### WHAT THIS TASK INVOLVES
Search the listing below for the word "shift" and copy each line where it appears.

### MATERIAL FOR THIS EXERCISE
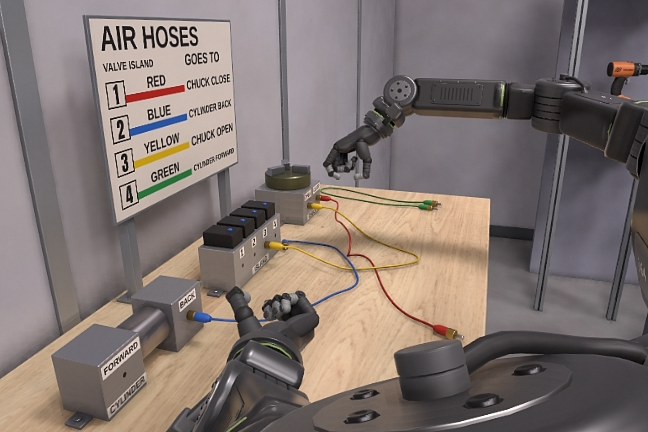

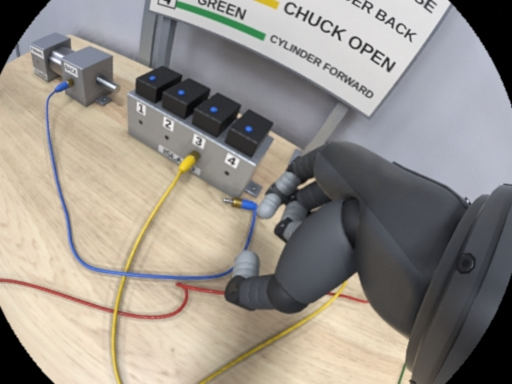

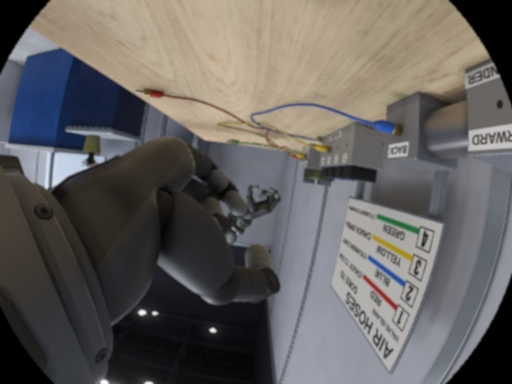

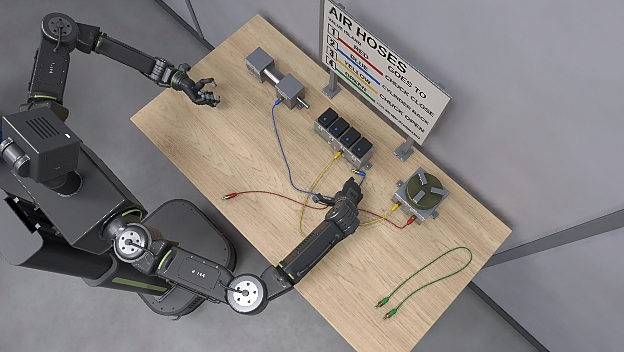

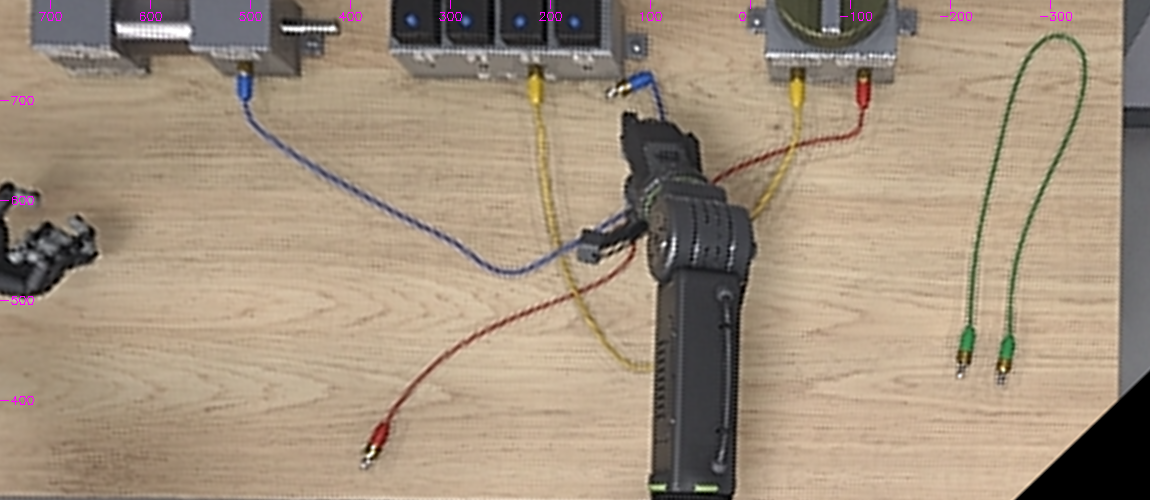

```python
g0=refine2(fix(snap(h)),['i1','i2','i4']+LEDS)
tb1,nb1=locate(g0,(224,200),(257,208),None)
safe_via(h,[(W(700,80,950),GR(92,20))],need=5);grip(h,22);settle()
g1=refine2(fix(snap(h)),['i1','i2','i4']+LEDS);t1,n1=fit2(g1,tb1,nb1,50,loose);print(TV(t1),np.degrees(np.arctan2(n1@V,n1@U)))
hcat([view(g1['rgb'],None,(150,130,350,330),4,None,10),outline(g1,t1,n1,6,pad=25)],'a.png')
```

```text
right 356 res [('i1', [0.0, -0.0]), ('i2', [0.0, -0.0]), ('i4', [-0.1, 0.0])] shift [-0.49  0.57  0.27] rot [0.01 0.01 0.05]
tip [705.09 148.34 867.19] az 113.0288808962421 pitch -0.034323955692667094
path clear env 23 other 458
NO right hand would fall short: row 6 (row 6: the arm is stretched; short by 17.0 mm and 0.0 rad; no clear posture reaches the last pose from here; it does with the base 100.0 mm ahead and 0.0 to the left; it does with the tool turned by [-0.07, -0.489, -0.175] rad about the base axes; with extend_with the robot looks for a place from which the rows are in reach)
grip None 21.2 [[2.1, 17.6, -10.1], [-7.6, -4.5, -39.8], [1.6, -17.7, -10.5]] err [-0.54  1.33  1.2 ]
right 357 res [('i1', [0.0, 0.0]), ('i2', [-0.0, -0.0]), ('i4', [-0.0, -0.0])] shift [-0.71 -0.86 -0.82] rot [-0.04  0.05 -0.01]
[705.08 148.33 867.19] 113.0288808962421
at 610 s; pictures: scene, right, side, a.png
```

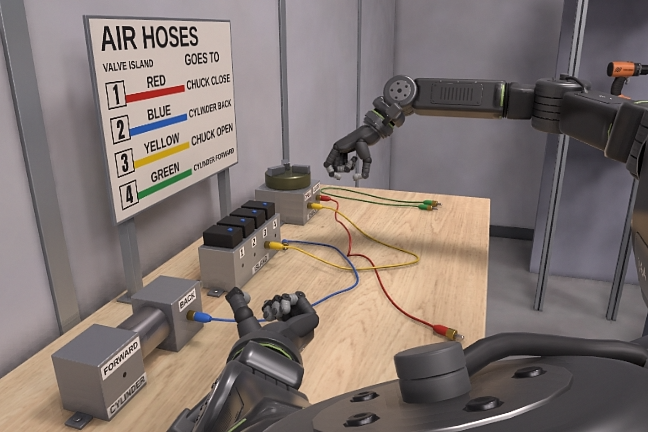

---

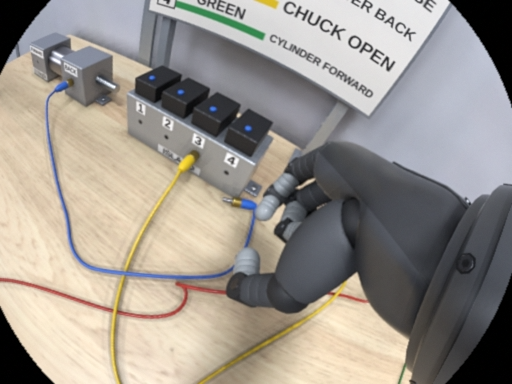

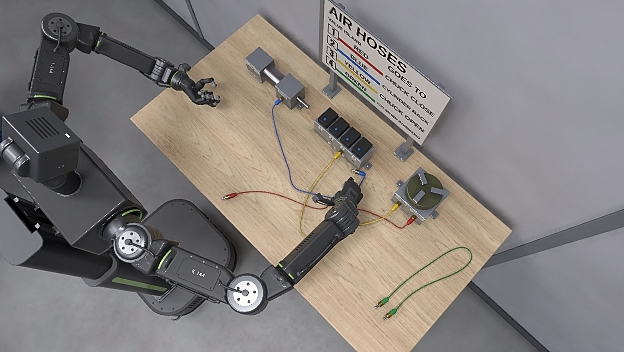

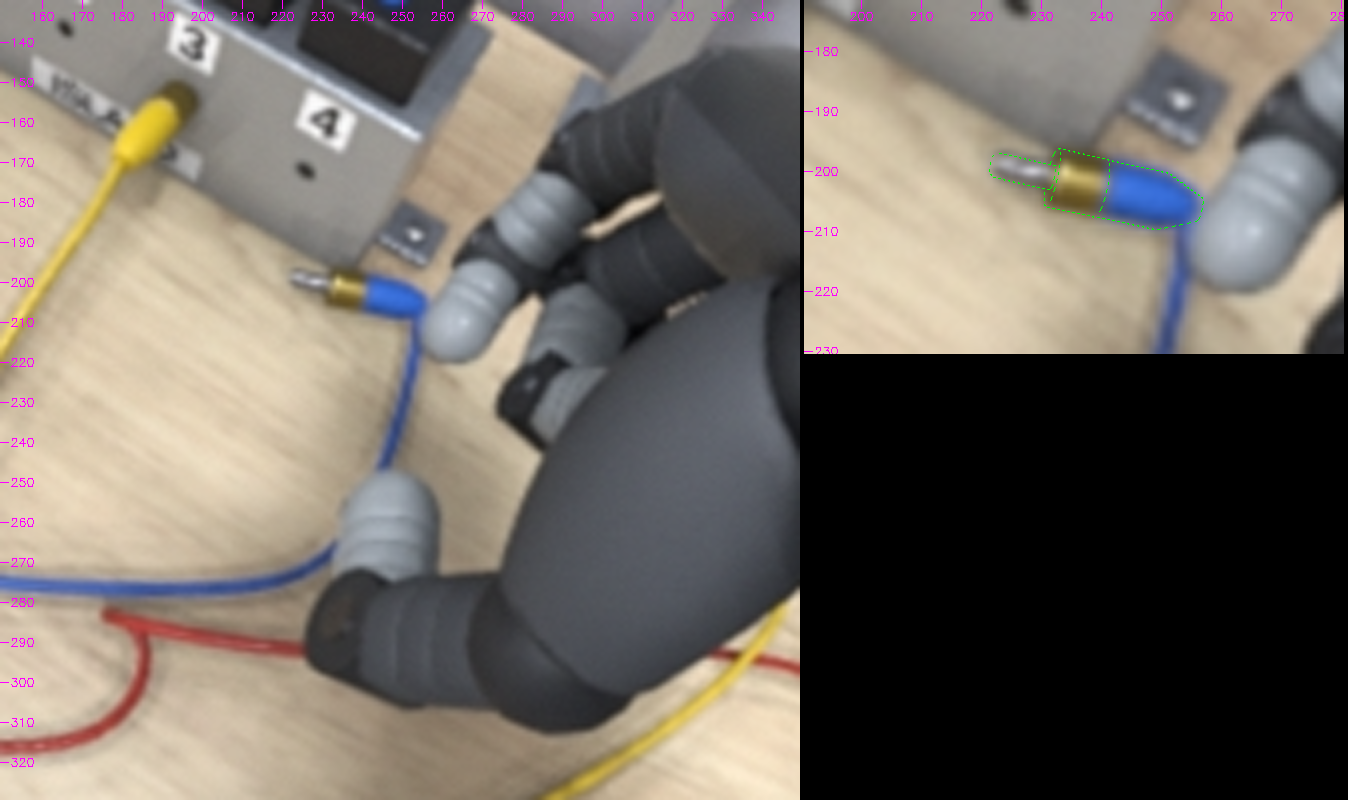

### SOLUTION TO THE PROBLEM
right 356 res [('i1', [0.0, -0.0]), ('i2', [0.0, -0.0]), ('i4', [-0.1, 0.0])] shift [-0.49  0.57  0.27] rot [0.01 0.01 0.05]
right 357 res [('i1', [0.0, 0.0]), ('i2', [-0.0, -0.0]), ('i4', [-0.0, -0.0])] shift [-0.71 -0.86 -0.82] rot [-0.04  0.05 -0.01]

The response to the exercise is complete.